El presidente de la Federación de Industrias Frigoríficas Regionales Argentinas (FIFRA), Daniel Urcía, emitió fuertes críticas al Gobierno en el informe mensual que emite la organización.
“Hay fábricas reprogramando su producción para reducir gastos, lo que afecta turnos y días de trabajo, hay preocupación en la cadena de pagos y prima la precaución”, enunció el máximo dirigente de la cámara que agrupa buena parte de los frigoríficos del interior del país.
Urcía ya había anticipado en enero la posibilidad de cierres de plantas de faena a raíz de un escenario de costos inviable para la actividad, y ese presagio ya se está cumpliendo, entre otras luces de alerta que titilan cada vez más fuerte en la cadena cárnica.
“Como dijimos en ediciones anteriores se avecina un año especialmente difícil para el sector de la industria cárnica y ya hay impactos resonantes: tres plantas con habilitación de mercados externos ubicadas en Bahía Blanca (Buenos Aires), Bernasconi y General Pico (ambas en La Pampa) dejaron de operar entre fines del año pasado y los primeros meses de este”, remarcó Urcía.
Dentro de este contexto, señaló el inconveniente con la cadena de pagos. “Por otro lado, en el eslabón comercial de la cadena hay preocupación por el alargamiento de los plazos de pago que genera descalces financieros y en algunos casos pérdidas del capital de trabajo”.
“El crédito característico del sector, es soportado por la cadena porque casi no hay financiamiento bancario o externo para la compra de hacienda con destino a faena”, agregó.
Por estos motivos, insistió en que “será un año para revisar y estar atento a todos los costos” y en que “las empresas deberán ser muy precavidas en la toma de cada decisión”.
Urcía planteó un reclamo hacia la Agencia de Recaudación y Control Aduanero (ARCA): ante un panorama en que la rentabilidad se ha reducido al mínimo o es negativa, los reintegros del Impuesto al Valor Agregado (IVA) se vuelven un factor fundamental.
“El atraso en la devolución de reintegros de IVA por ARCA pasa a ser absolutamente relevante en virtud de la revaluación que tuvo la hacienda y es un daño financiero adicional que restringe la capacidad y operatoria comercial”, indicó.
Y en el orden fiscal, se quejó de que no hay freno en el crecimiento de la faena marginal con destino comercial (a campo) tanto de vacunos como de porcinos.
“Situación que la gran mayoría de comunas y municipios, además de organismos provinciales y nacionales, miran para otro lado, ponen en serio riesgo a la actividad formal y al empleo registrado”, denunció.
Finalmente, Urcía analizó que los incrementos de precios que tuvo la hacienda parece que llegaron a sus niveles máximos y, a juzgar por la respuesta que están dando matarifes y frigoríficos, pareciera que se está encontrando un escenario de precios algunos escalones más abajo que los picos logrados semanas atrás.

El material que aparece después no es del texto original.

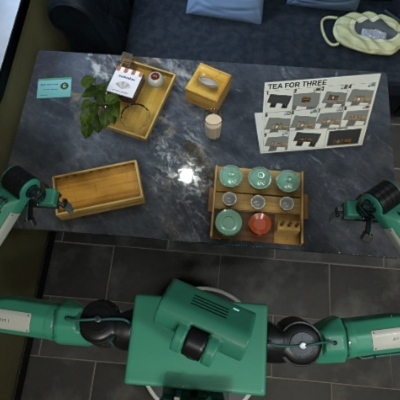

“Es probable que estos valores se sostengan durante algunos meses. Cabe destacar que los precios de la carne y de la hacienda para la faena aumentaron en torno al 70%, duplicaron a la inflación lo que no se puede sostener durante más tiempo porque las empresas se terminan quedando sin capital de trabajo. Eso sin contar los incrementos en otros rubros como combustibles, energía eléctrica, gas y la siempre necesaria recomposición salarial”, repitió, con relación al momento complicado a nivel sectorial.
Además, hizo referencia a cómo el pollo y el cerdo se han puesto más competitivos con respecto a la carne vacuna.
“Con estos precios de la carne vacuna, y según las mediciones que hizo el IPCVA, se amplió la relación con el pollo. Actualmente con 1 kilo de asado se pueden comprar 3,94 kilos de pollo, brecha muy cercana al máximo logrado en 2022 que de 3,96 kilos a 1. Por otra parte, la relación con la carne de cerdos es de 2 a 1, es la diferencia más amplia desde 2022 cuando se fue de 1,48 kilos de carne porcina por uno de carne vacuna”, desglosó.
Frente a este panorama, consideró que es hora de reconstruir el Índice de Precios al Consumidor (IPC), dándole más relevancia en la torta de consumos de la población a las carnes alternativas a la bovina.
“Esta situación permite que esta carne se vaya posicionando como una alternativa para el consumidor pese a que la Encuesta Nacional de Hogares del año 2004 y base de la construcción de IPC no le da relevancia y participación en su elaboración”, mencionó Urcía, con respecto específicamente a los cortes de cerdo.